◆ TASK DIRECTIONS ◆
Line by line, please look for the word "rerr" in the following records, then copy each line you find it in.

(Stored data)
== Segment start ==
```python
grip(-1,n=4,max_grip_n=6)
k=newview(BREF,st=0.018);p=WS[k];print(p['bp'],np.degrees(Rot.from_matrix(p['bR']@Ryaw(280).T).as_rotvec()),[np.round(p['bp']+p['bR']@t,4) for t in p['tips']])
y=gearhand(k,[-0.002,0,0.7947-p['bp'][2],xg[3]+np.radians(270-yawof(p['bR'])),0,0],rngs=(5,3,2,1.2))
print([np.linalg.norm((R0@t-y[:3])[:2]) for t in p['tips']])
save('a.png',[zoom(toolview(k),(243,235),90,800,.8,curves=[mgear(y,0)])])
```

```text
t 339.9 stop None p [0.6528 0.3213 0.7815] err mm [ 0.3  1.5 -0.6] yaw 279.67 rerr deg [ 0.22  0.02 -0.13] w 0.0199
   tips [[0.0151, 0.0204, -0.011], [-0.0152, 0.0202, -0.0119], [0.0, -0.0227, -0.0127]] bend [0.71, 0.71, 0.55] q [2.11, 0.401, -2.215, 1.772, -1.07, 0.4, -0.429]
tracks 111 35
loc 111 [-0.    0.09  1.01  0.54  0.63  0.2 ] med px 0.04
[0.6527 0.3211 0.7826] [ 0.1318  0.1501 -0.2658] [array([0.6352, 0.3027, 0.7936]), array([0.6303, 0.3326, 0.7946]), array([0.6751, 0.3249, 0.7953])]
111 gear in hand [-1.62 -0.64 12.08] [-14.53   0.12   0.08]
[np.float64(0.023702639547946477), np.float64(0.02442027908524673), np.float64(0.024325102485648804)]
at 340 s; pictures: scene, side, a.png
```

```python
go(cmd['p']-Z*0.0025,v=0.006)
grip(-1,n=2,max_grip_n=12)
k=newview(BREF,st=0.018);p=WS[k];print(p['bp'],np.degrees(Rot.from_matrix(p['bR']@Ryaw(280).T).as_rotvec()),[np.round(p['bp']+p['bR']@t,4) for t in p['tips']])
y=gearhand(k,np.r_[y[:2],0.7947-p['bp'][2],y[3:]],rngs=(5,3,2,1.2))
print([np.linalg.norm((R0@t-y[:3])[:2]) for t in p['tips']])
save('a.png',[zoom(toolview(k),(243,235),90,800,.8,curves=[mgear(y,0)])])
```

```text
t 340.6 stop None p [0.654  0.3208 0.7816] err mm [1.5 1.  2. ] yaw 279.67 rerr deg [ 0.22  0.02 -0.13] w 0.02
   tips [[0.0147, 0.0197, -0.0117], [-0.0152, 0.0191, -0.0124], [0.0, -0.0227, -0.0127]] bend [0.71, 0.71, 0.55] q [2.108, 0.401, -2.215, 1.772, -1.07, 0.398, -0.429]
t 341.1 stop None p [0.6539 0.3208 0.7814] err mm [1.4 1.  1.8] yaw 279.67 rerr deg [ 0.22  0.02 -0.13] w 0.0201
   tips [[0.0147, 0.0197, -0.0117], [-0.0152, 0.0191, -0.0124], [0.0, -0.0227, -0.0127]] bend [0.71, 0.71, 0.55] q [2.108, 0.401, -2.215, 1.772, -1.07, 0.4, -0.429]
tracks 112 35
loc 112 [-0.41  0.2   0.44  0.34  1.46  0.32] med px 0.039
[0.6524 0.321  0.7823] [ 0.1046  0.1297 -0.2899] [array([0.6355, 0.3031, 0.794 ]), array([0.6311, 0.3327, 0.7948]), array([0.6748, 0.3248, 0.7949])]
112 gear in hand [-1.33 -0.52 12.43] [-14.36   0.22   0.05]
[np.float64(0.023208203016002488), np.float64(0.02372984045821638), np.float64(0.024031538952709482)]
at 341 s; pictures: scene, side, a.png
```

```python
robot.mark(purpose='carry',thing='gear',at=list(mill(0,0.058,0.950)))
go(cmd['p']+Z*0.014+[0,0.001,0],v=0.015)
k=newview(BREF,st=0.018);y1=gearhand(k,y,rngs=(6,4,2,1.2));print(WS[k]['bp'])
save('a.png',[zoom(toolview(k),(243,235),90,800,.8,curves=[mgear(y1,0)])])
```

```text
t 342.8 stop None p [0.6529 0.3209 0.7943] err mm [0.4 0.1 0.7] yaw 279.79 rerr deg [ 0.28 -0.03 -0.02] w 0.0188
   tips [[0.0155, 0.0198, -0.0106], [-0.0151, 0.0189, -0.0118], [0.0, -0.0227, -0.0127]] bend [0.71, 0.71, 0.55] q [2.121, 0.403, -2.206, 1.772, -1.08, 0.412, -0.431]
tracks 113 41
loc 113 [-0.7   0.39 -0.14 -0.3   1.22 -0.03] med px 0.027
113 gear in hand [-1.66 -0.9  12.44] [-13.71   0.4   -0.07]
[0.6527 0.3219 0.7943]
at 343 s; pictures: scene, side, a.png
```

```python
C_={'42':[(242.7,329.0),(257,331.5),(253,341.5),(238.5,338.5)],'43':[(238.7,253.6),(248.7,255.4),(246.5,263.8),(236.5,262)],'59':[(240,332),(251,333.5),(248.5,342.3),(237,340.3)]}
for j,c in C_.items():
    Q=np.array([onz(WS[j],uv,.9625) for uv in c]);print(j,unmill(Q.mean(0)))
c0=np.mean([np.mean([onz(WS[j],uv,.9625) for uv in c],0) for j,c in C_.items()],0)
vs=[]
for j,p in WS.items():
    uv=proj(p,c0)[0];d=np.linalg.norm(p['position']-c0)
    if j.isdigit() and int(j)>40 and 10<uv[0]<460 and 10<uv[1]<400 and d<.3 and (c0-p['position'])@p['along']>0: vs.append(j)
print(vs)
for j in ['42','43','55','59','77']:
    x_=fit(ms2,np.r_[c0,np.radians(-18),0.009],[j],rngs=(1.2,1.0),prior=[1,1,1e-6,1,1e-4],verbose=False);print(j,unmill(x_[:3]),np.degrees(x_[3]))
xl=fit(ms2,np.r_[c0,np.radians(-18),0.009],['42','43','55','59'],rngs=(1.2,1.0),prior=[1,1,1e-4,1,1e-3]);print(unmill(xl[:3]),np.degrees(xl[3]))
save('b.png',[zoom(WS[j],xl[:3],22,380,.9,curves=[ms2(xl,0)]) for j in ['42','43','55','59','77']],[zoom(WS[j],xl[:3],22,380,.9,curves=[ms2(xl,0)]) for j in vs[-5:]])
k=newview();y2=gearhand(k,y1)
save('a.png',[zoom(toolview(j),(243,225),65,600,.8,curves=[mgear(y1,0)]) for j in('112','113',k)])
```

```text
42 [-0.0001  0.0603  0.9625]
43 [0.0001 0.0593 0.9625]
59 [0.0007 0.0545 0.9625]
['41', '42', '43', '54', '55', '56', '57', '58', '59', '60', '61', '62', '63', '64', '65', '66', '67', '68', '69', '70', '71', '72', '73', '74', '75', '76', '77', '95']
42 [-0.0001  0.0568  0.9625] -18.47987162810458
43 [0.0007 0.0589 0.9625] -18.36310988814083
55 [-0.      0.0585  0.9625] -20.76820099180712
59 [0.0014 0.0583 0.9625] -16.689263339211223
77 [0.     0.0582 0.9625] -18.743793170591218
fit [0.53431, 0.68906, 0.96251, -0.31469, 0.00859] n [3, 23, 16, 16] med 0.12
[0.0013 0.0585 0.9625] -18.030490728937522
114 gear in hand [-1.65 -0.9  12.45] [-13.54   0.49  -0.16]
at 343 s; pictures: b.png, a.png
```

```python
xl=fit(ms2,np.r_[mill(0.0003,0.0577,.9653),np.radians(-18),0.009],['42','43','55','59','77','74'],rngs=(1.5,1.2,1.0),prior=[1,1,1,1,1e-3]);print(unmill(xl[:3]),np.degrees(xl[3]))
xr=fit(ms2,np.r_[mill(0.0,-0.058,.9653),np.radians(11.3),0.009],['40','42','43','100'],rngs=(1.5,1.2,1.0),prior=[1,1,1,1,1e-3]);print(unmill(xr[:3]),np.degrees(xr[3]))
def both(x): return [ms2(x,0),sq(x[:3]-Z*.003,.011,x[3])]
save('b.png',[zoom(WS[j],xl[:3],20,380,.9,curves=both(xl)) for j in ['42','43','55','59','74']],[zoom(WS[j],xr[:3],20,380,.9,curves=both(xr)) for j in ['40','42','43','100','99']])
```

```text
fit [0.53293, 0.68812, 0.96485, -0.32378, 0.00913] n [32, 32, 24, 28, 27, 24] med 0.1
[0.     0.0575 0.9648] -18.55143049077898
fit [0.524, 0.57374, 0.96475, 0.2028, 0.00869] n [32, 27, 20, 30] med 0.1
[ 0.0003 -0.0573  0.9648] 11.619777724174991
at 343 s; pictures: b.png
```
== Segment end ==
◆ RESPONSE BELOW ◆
t 339.9 stop None p [0.6528 0.3213 0.7815] err mm [ 0.3  1.5 -0.6] yaw 279.67 rerr deg [ 0.22  0.02 -0.13] w 0.0199
t 340.6 stop None p [0.654  0.3208 0.7816] err mm [1.5 1.  2. ] yaw 279.67 rerr deg [ 0.22  0.02 -0.13] w 0.02
t 341.1 stop None p [0.6539 0.3208 0.7814] err mm [1.4 1.  1.8] yaw 279.67 rerr deg [ 0.22  0.02 -0.13] w 0.0201
t 342.8 stop None p [0.6529 0.3209 0.7943] err mm [0.4 0.1 0.7] yaw 279.79 rerr deg [ 0.28 -0.03 -0.02] w 0.0188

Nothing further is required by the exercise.